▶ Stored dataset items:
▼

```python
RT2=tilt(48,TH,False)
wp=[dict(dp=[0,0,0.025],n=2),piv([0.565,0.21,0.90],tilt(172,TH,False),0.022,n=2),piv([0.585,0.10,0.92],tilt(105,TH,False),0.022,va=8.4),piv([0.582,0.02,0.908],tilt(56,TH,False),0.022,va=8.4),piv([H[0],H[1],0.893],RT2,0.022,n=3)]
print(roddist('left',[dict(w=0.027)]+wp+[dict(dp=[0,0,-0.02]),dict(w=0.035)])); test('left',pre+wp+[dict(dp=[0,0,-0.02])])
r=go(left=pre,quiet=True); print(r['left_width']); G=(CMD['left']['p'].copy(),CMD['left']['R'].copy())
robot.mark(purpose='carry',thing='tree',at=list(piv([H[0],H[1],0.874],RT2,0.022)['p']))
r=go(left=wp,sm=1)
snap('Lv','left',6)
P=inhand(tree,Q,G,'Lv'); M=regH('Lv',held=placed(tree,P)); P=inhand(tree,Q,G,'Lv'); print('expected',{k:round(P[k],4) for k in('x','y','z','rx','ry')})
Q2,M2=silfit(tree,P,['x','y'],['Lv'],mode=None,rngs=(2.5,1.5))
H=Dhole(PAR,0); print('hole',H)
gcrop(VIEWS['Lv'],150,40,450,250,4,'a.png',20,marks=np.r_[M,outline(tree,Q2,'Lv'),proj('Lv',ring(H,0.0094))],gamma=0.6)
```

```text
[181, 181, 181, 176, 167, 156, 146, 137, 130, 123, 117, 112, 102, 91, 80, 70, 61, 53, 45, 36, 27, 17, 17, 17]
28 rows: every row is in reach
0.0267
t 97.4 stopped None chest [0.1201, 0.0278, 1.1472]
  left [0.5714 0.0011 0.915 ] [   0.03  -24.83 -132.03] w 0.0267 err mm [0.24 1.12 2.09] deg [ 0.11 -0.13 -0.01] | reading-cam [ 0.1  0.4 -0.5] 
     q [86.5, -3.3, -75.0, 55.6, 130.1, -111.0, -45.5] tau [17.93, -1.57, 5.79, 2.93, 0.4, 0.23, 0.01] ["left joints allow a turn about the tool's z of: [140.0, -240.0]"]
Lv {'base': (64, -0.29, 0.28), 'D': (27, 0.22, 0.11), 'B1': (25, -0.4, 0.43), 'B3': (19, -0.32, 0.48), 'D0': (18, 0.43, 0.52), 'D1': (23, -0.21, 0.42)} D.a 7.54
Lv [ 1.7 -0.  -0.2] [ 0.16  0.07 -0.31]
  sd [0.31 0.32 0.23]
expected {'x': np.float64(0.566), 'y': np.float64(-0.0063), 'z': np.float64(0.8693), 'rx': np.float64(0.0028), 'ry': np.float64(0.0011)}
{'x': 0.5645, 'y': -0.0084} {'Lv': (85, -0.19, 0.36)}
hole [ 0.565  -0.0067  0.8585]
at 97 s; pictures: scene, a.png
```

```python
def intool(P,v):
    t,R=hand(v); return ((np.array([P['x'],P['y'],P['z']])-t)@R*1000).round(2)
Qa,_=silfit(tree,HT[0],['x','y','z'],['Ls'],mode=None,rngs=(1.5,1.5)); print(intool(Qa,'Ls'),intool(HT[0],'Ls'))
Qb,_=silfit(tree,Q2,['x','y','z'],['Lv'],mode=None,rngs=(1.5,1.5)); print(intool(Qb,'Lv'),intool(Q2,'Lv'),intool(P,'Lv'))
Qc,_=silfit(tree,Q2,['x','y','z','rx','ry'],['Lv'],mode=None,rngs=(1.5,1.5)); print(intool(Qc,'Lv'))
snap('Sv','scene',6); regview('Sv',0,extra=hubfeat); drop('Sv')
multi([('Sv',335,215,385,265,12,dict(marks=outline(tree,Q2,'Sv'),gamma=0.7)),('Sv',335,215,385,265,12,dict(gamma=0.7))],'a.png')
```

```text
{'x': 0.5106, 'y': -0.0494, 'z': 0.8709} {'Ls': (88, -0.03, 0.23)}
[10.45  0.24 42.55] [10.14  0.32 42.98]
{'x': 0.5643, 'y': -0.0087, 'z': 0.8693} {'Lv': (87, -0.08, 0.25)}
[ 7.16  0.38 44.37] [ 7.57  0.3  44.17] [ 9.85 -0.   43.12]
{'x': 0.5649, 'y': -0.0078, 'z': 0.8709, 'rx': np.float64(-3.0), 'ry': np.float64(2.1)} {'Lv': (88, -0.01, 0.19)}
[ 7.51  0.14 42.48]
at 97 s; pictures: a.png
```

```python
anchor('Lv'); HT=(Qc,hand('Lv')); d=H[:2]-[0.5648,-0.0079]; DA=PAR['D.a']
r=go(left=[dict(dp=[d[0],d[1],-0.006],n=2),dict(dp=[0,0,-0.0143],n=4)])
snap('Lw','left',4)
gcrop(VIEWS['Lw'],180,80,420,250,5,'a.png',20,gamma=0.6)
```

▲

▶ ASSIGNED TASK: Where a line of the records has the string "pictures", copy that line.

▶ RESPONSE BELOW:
at 97 s; pictures: scene, a.png
at 97 s; pictures: a.png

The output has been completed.